Zumwalt Poems Online

Archive for the ‘Poetry’ Category

Our Free Union

Our Free Union (With respect to André Breton)

My country with the hair of inlaid fiber-optic cable
With the thoughts of a backed up four-lane freeway at dusk
With the waist of a redwood in the center of a scenic bypass
My country with the lips of blinking Christmas lights
With lips of teabags of silt from the Great Lakes
With the teeth of a picket fence on a shifting, slumping shoreline
With the tongue of a ticker tape parade on celluloid stock
My country with the tongue of a televised courtroom
With the tongue of a satellite that spies in dark silence
With the tongue of a cracked bell that just rings and rings on command
With the eyelashes of high-tension wires
With brows of the edge of a sold-out stadium
My country with the brow of a blue light under the sheets
And of the steam rising from an executive sauna fifty stories high
My country with shoulders of interstate concrete
And of a hydroelectric dam holding back the stars
My country with fingers of a ballot box—contested, sticky, messy
Of a strewn deck of plastic cards
My country with armpits of coal dust and scented bubble tea
Of suburban sprawl and the nest of a bald eagle in a cell tower
With arms of Mississippi tributaries and of a thousand assembly lines
And of a mingling of the cornfield and ambushed migrant workers
My country with legs of elusive wildfires
With the movements of a swing state and a jazz festival
My country with calves of sequoia bark
My country with feet of broken treaties and numbered amendments
With feet of subway tracks and tourists flicking coins into canyons
My country with a neck of unharvested wheat
My country with a throat of pulsing fiber and high-powered cooling fans
Of a protest stage-shrieking in the bed of a dry river
With breasts of the Appalachian night
My country with breasts of a multi-story shopping mall
Of a ghost town shadowed by the noonday sun
My country with the belly of a thumb-scrolled digital map
With a back of an abandoned silver screen
My country with the back of a cruise ship climbing into the stratosphere
With a nape of red clay and cooling asphalt
And of the threads of a smudged napkin on a diner counter at 3:00 AM
My country with hips of a barreling NextGen Acela
With hips of a county rodeo and of Friday night tossed penalty flags
Of a pendulum swinging between fairground stand food and Michelin starred dining
My country with buttocks of Civil War reenactments
Of a buttocks of uncirculated library books
Of a buffalo nickel gifted to a grandchild
My country with the loins of an offshore drill and of grocery store pharmacy
Of prairie grass and vintage baseball cards
My country with loins of theme park hydraulic launch coasters
My country with ears full of rotating sirens
Of ears of the Great Prairies and fast food in the car
Of eyes of parabolic, steerable radio telescopes
My country with eyes of a flatscreen TV left on at night
With eyes of a forest gasping for breath…

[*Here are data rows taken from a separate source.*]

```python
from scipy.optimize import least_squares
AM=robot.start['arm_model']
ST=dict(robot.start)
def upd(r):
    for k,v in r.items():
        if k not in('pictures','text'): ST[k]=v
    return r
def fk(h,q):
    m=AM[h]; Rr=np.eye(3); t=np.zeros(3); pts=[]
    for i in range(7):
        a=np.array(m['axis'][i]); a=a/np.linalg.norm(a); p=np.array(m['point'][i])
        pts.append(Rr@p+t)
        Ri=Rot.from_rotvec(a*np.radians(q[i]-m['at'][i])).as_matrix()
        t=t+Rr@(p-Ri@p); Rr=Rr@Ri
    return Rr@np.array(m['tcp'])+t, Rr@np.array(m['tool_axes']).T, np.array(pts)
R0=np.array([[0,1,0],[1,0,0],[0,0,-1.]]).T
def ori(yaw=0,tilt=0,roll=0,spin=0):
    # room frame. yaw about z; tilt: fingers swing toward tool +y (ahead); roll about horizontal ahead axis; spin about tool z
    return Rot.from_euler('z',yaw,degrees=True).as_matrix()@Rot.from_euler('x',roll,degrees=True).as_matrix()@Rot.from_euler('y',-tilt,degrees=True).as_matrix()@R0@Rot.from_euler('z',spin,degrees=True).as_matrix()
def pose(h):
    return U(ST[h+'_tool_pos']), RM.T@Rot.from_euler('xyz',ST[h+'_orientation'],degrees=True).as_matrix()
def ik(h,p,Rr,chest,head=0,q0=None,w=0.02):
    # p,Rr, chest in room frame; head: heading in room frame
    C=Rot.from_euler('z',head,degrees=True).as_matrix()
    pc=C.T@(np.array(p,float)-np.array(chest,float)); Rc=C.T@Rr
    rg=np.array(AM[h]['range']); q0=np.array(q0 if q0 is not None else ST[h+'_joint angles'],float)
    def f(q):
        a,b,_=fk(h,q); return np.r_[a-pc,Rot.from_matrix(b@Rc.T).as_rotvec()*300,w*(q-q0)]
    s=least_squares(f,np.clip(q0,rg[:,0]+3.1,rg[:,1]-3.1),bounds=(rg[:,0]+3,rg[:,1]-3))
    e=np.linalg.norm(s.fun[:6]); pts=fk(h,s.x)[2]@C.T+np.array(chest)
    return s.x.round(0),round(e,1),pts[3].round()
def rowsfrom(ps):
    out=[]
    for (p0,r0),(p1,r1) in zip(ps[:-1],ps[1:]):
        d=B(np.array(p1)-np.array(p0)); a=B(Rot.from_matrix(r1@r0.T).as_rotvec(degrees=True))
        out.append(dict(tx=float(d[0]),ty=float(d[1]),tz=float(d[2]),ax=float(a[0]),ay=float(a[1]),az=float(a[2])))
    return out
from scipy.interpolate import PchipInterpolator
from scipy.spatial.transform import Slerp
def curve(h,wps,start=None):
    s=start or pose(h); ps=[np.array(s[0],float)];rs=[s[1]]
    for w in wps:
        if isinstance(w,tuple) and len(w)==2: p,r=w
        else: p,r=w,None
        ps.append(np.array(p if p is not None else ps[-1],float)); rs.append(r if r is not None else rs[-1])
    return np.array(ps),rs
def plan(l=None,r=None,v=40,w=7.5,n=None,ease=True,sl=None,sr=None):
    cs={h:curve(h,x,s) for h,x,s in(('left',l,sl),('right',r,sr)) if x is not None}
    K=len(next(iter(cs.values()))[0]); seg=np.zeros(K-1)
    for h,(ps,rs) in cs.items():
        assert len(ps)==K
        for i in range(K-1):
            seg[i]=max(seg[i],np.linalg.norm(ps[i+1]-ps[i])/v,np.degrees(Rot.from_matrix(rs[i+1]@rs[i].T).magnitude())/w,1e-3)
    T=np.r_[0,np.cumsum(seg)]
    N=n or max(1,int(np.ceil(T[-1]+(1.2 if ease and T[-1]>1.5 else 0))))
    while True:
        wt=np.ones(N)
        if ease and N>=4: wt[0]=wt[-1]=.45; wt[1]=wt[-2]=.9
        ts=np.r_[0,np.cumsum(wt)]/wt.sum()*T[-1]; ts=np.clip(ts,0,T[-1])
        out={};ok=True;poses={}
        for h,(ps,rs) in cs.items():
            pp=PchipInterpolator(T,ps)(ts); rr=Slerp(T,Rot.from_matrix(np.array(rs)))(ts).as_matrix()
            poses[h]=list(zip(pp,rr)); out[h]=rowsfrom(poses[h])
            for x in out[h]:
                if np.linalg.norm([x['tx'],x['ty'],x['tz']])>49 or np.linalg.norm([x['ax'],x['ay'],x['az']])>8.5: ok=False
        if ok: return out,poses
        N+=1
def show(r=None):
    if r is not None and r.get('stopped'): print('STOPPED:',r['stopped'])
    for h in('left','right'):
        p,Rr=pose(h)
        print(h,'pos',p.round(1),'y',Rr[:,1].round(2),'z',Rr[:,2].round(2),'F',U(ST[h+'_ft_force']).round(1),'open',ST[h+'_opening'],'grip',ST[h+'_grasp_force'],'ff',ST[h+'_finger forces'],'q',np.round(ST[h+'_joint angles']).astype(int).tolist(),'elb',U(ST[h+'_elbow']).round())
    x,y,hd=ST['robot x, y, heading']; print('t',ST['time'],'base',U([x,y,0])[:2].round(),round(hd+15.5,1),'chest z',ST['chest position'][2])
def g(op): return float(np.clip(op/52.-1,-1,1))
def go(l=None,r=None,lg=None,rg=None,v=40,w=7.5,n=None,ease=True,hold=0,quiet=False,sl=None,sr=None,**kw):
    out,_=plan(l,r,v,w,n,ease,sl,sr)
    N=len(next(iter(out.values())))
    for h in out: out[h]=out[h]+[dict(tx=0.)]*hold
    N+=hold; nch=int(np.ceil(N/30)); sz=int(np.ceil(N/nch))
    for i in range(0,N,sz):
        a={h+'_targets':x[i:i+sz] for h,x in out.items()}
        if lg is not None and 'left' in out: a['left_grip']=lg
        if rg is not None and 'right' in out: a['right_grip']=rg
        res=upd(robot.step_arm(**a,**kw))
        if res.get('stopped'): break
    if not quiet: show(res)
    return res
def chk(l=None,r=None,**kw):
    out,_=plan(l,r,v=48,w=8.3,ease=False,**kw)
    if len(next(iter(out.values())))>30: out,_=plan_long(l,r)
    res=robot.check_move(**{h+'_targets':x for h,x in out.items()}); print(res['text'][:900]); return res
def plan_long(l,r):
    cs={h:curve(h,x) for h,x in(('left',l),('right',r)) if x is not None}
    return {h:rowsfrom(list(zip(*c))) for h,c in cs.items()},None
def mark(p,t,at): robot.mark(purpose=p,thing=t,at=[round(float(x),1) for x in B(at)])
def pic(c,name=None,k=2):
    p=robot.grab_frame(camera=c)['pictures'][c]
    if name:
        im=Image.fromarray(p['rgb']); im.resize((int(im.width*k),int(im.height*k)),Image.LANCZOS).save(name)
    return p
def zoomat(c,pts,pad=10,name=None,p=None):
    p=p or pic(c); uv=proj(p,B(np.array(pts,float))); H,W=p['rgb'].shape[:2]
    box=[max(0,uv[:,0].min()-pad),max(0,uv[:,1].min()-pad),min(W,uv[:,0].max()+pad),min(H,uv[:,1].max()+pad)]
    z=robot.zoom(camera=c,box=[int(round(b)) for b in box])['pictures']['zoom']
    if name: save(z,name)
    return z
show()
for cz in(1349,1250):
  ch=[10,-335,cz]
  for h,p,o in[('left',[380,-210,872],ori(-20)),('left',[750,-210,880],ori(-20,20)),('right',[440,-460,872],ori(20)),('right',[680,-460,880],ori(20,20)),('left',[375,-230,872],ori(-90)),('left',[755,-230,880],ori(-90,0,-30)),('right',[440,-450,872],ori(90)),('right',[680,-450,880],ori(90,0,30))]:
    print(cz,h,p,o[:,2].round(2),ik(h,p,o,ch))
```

The eyes of my country turned toward we, the people
Hands held out for an answer, cuffed and arrested for expediency.

— zumwalt (Dec. 31, 2025)

Slice-of-life, Microwaved

Slice-o-life, Microwaved

Askew in a vinyl cosmos
life’s beading up on
a cold tumbler
And Juan Valdez
has repossessed my mind
for the glory of Brazil
or Colombia
Some squalid country at any rate
Leaving my 33
grooves
scarred by needles at 78
several rich hits
off of
Mrs. Olsen
And Muzak sounds
like steam jets
and
dark mutterings over eggs
become berserk natterings
of rabid chipmunks
Gee Zus !
Only 12:00?
Existence is
deformed
in a
time-warp
—Zumwalt
[Night of 30 Sep-1 Oct 1981, Washington, DC]

The human touch

Based on this recent news event: https://www.npr.org/2025/12/25/g-s1-103683/powerball-player-arkansas-won-jackpot

The human touch

On Christmas Eve, many just like me
stopped at the station where I get my gas
and bought slips of paper
as thin as my patience
waiting its reward.

A mile or so away in Cabot
I closed my own store,
shut down the register,
reminded by the radio of
the size of the jackpot
while I drove home
in my rusty 2003 Tacoma.

Maddie set out some sandwiches—
our light Christmas Eve meal;
two months of watching costs
earned tomorrow’s fortune of presents
paired with roasted prime rib.

That morning came, and our two children
visited us in bed to tug at us—
too small to pull us out
and not old enough to realize they hadn’t.

A delight of flung wrapping paper and
unchecked squeals energized our living room
as, with some guilt, I looked at my phone
to glimpse the weekly Powerball snub.

No ordinary loss:
promised paradise, this time,
came from the station where I staked my three bucks.

But this small defeat brought reassurance:
in a world of algorithms,
predictive apps, and AI advisers
that steal away jobs and raise energy prices
there was still one thing technology couldn’t do:
choose the right numbers.

JOUSTING WINDMILLS

Just published in New Verse News — Zumwalt’s new news poem, Jousting Windmills.

Click on the following URL to read poem: https://newversenews.blogspot.com/2025/12/jousting-windmills.html

I will post the text here later on, but for now, let’s drive some traffic to New Verse News!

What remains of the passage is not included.